Questa attenzione alla forma della comunicazione, questa capacità di condensare in opera il lavoro teatrale allontana queste esperienze dai possibili predecessori, per i quali la comunicazione sembrava assicurata dalla novità di un linguaggio spettacolare dalla forza dirompente e spesso provocatoria, e che ancora doveva trovare una sua sintassi.
Ma a questo è legata un’altra differenza, ancora più profonda, tra queste due onde teatrali. La consapevolezza della propria efficacia nasceva, alla fine degli anni Settanta, da una fiducia nella rappresentazione, da una capacità di rappresentare che avevano due radici. In primo luogo, a muoverli era la consapevolezza che, nella società dello spettacolo, tutto è - e deve diventare - rappresentazione, spettacolo; questo legittimava e rendeva necessarie tutte le possibili contaminazioni, a cominciare da quelle tra l’arte e la realtà (con tutte le implicazioni di questa utopia). In secondo luogo, ricollegandosi alle avanguardie storiche, quei gruppi sentivano di essere la punta avanzata di un’evoluzione dell’arte e della comunicazione; si sentivano - ed erano - in qualche modo al centro. Certo, un centro (e un punto di vista) contrapposto a quello della tradizione, un punto di vista che tendeva a disseminarsi in altri ambiti e nello scenario della metropoli, ma per diffondere questa consapevolezza dell’infinita rappresentabilità del reale.

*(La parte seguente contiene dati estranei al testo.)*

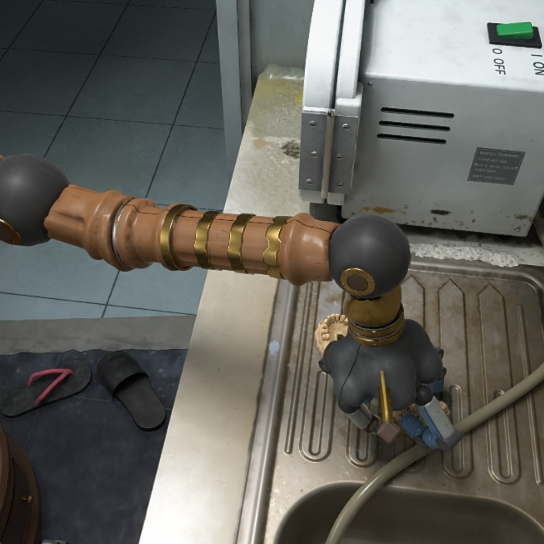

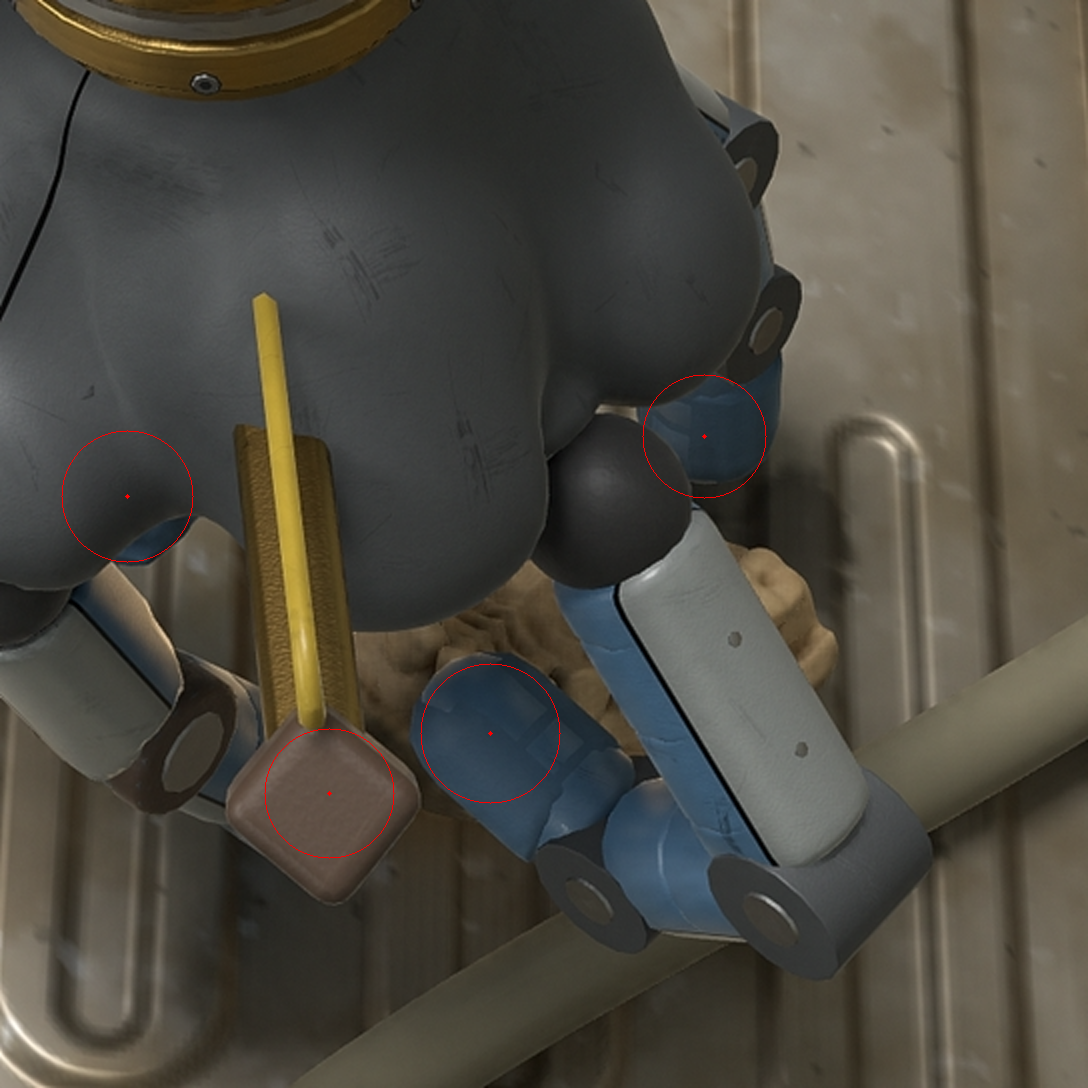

Ora questa fiducia nella rappresentazione - che pare il postulato di ogni agire teatrale - appare in qualche modo incrinata, forse irrecuperabile. Questi gruppi sono nati e cresciuti nei margini, negli interstizi. In un orizzonte post-ideologico, le avanguardie non hanno più senso. L’infinita rappresentabilità del reale può portare solo a una vertiginosa moltiplicazione di simulacri. Il principio stesso della rappresentazione, per tutti questi motivi, ha perso di consistenza (è questo forse uno dei motivi d’imbarazzo degli spettatori teatralmente più avvertiti, al di là del fascino e della forza di questi spettacoli). E quando il principio della rappresentazione perde forza, diventa inevitabile precisare al massimo la forma della comunicazione.

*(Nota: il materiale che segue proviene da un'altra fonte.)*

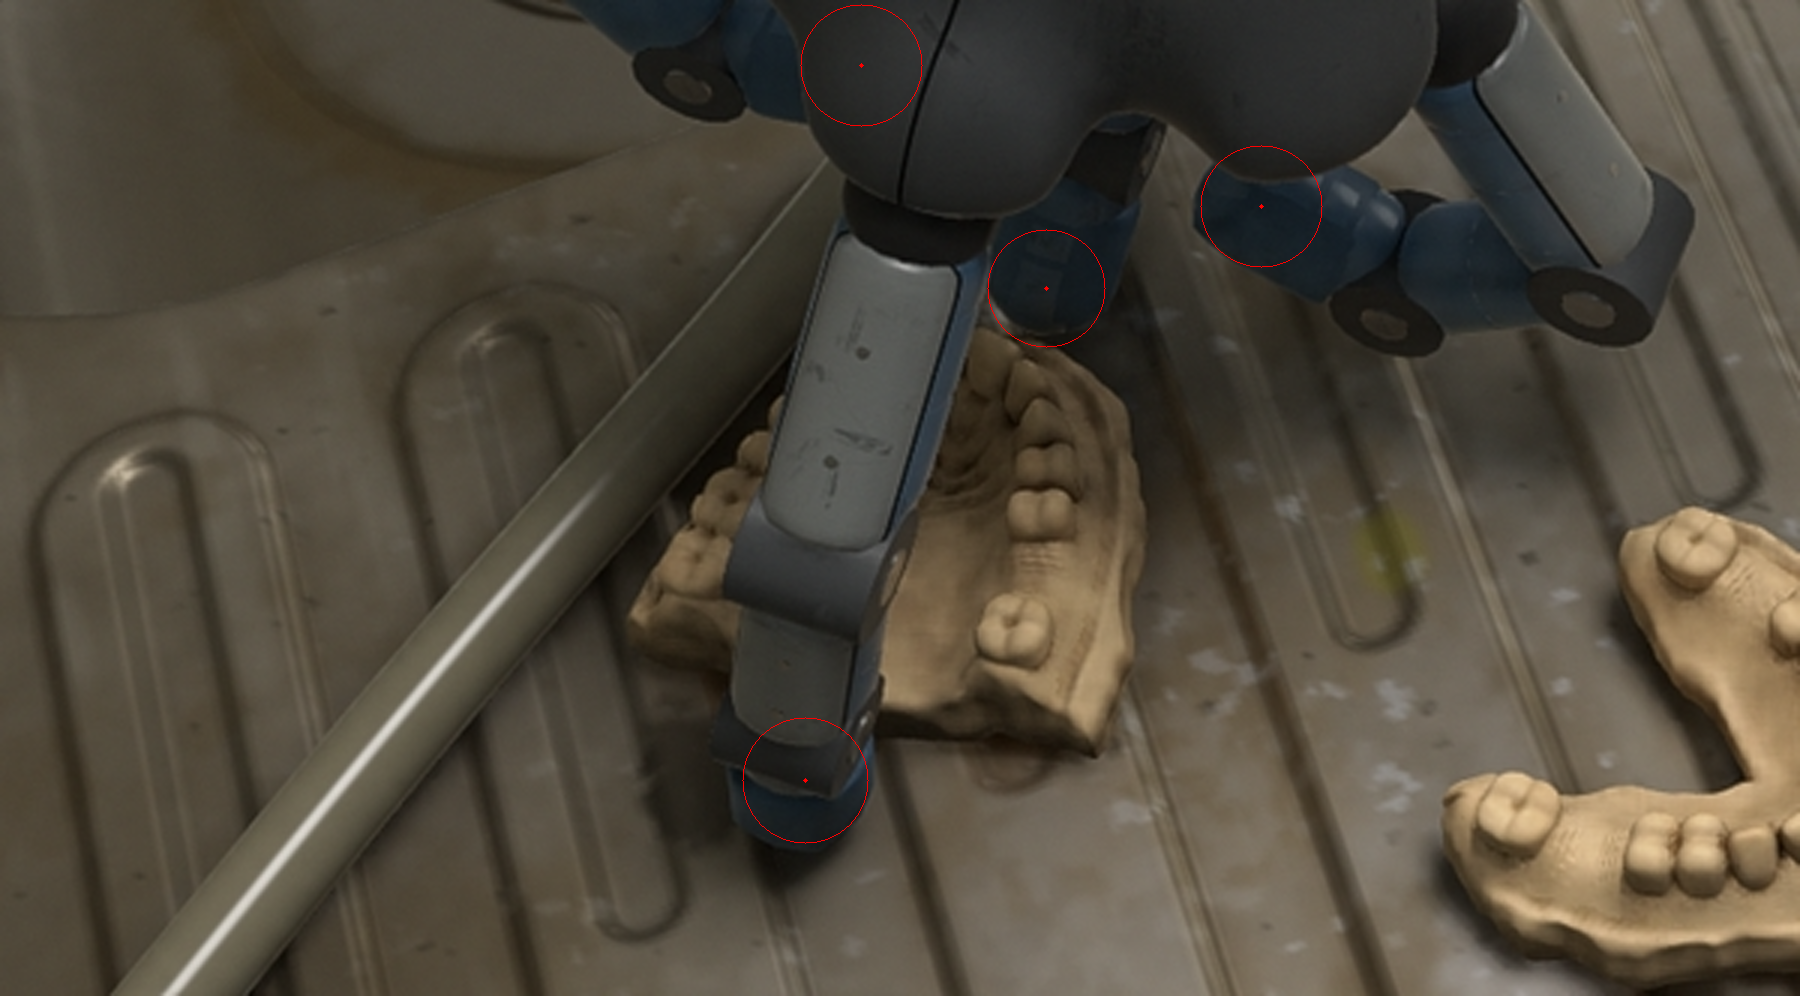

A incrinarsi è anche, inevitabilmente, la rappresentazione dell’Io. E dunque diventa necessario ridisegnare il ruolo dell’attore, il suo senso. In questi spettacoli ci sono molti corpi esibiti, messi a nudo, sospinti quasi verso lo spettatore (come nel Peep Show di Luigi De Angelis, dove un singolo spettatore è esposto alla visione scandalosa di un uomo nudo ma con paramenti cardinalizi, la flebo infilata in un braccio, un catino con una siringa nell’altra, finché il voyeurismo non si ribalta in disagio e imbarazzo). Spesso (e questo è già un indizio) sono corpi di morti. Come quelli di Cipresso e Dorotea, protagonisti di quella manieristica favola funebre che è Ponti in core, oggetto di una crudele autopsia. Come il cranio mummificato che compare nel finale dell’Idealista magico. Spesso sono corpi-macchina e ibridi cyber, in cui l’identità personale si annulla e si disperde.
Ritorna uno dei caposaldi della poetica del secolo, il proclama profetico di Rimbaud: "Io è un altro". L’Io viene negato, il corpo viene oggettivato: non sono personaggi, non è una soggettività che vitalisticamente esplode sulla scena. Sono immagini e figure, icone di macchine desideranti, ingranaggi di meccanismi teatrali, funzioni di un’equazione. La consapevolezza dello scarto tra il corpo e l’immagine, tra l’io e la sua figura, esplode in tutta la sua forza poetica e comica in .... , intensa esercitazione dei giovanissimi catanesi ???? , che non a caso utilizza i testi di due poeti della frattura e della vertigine dell’Io come Caproni e Pessoa.
Ai due poli di questa opzione anti-umanistica, due radicali interrogativi. Nei Cinque sassi del Teatro del Lemming (nella cui storia poetica ha un ruolo determinante la morte improvvisa di uno dei fondatori), è l’interrogazione sulla dissoluzione dell’io utilizzando le armi della poesia. L’impossibilità di dire liricamente l’Io porta a una moltiplicazione e disseminazione delle sue immagini, rivisitando alcune figure canoniche: una folla, un angelo (danzato da Thierry Parmentier), una fanciualla-anima vestita di bianco... Il più radicale interrogativo sulla rappresentabilità del mondo arriva invece dal Teatrino Clandestino. Nello spettacolo precedente, Mondo (Mondo) attraverso Pascoli si interrogava la possibilità della poesia (e della parola) di dire il mondo e il pensiero. Questa volta è la forza di verità della scienza a essere messa in discussione: gli scienziati che compaiono in scena non saranno mai in grado di descrivere o spiegare la realtà, sono insieme idealisti e maghi. E naturalmente, malgrado la maniacale ambientazione d’epoca i tre attori del Clandestino, collegati da catene e fili alle "macchine dell’elettricità", facendosi attraversare da flussi di elettroni, sono vicinissimi all’estetica cyber dei Motus e dei Masque. Mentre l’angoscia e la fascinazione per una verità impossibile sono analoghi a quelli che sottendono gli X-Files.
Dilemma: cercare di conquistare il centro della scena, e risolvere in qualche modo l’equazione sulla rappresentabilità del reale. La generazione precedente, a metà degli anni Ottanta, con l’opzione del teatro d’arte e di poesia ha scelto decisamente questa opzione, e non casualmente ha messo profonde radici nel luogo della rappresentazione (e tuttavia, come nel caso della Societas Raffaello Sanzio, costeggiando con consapevolezza sempre maggiore il rovesciamento e sovvertimento dei suoi meccanismi tradizionali).
L’altra possibilità che si apre davanti a questa generazione va nella stessa direzione: continuare a scavare sui motivi e sulle modalità della sua irrappresentabilità.